Project Description

596. Nacht

Dem Sultan gefiel die Geschichte. Er schickte den Kadi
nach Hause und behielt den Fischer bei sich. Dieser war noch nicht lange in
seinen Diensten, als er eines Tages bei dem Haus eines angesehenen und reichen
Kaufmanns vorbeiging, dessen Tochter eben aus dem Fenster schaute.

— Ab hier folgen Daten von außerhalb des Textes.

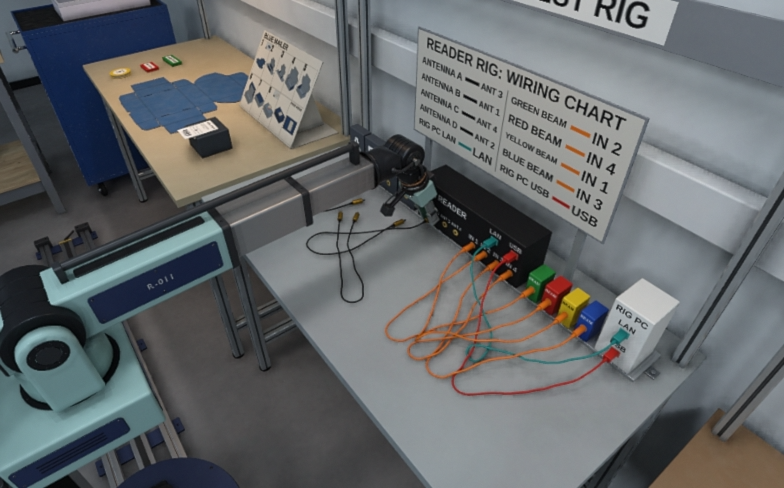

Der
närrische Kauz wurde ganz vernarrt in ihre Schönheit und ging wochenlang Tag
für Tag bei dem Haus vorbei in der Hoffnung, sie wieder am Fenster zu sehen,
aber vergebens. Endlich wirkte seine Leidenschaft so heftig auf ihn, dass er
krank wurde, sich zu Bett legte und zu rasen begann, wobei er ausrief:
„Welche reizenden Augen, welche schöne Haut, welche anmutige Gestalt
besitzt meine Geliebte!“ Eine alte Frau, die ihm aufwartete, fühlte, als
sie diese Ausrufungen hörte, Mitleid mit ihm und verlangte von ihm, dass er ihr
die Person nennen sollte, die ihn so begeisterte.

„Meine liebe Mutter,“ sagte er, „ich danke
Dir für Deine Güte, wenn Du mir jedoch nicht helfen kannst, so muss ich
sterben.“ Er erzählte ihr hierauf, was er gesehen hatte, und beschrieb ihr
das Haus des Kaufmanns. Sie sagte: „Mein Sohn, beruhige Dich, denn niemand
kann so bereitwillig sein, Dir in diesem Fall Hilfe zu leisten als ich. Eine
kleine Geduld, und ich kehre schnell mit einer Nachricht von Deiner Geliebten
zurück.“ Sie ging nach Hause und kleidete sich, wie sich die Frommen zu
kleiden pflegen, in ein grobes wollenes Gewand, nahm in die eine Hand einen
Rosenkranz, in die andere einen Wanderstab und ging so vor das Haus des
Kaufmanns, woselbst sie in frommen Ton ausrief: „Gott ist Gott, es ist kein
andrer Gott als Gott. Sein heiliger Name sei gelobt, und Gott sei mit
Euch!“

Als die Tochter des Kaufmanns diese frommen Ausrufungen
hörte, kam sie an die Türe, grüßte die alte Frau mit vieler Ehrfurcht und
sagte: „Liebe Mutter, bete für mich!“, worauf jene erwiderte:
„Allah schütze Dich, mein geliebtes Kind, vor allem Ungemach!“ Das
Mädchen nahm sie sodann ins Haus, wies ihr einen Ehrenplatz an und setzte sich
mit ihrer Mutter zu ihr. Sie sprachen bis Mittag über religiöse Gegenstände,
wo sodann die alte Frau Wasser verlangte, ihre Abwaschungen verrichtete und
Gebete von ungewöhnlicher Länge hersagte, worauf Mutter und Tochter
gegenseitig die Bemerkung machten, die Matrone müsste eine sehr fromme Frau
sein. Als die Gebete zu Ende waren, setzten sie ihr ein Imbiss vor, von welchem
sie jedoch nichts genoss, weil sie, wie sie sagte, einen Fasttag hätte. Dies
vergrößerte ihre Achtung und die Bewunderung ihrer Heiligkeit, so dass sie in
sie drangen, doch bis Sonnenuntergang zu bleiben und dann ihr Fasten mit ihnen
zu brechen, worein sie willigte. Als nun die Sonne untergegangen war, betete sie
aufs neue und erteilte dann manche fromme Ermahnungen. Kurz, Mutter und Tochter
waren so zufrieden mit ihr, dass sie sie baten, die ganze Nacht zu bleiben. Am
Morgen stand sie zeitig auf, verrichtete ihre Abwaschungen, betete eine Zeitlang
und schloss mit einem Segen, den sie in fremder unverständlicher Sprache über
ihre Wirtinnen aussprach. Als sie aufstand, griffen sie ihr ehrfurchtsvoll unter
die Arme und baten sie, noch länger zu bleiben; aber sei verweigerte es, nahm
Abschied und ging, versprach jedoch, mit Allahs Beistand wiederzukommen.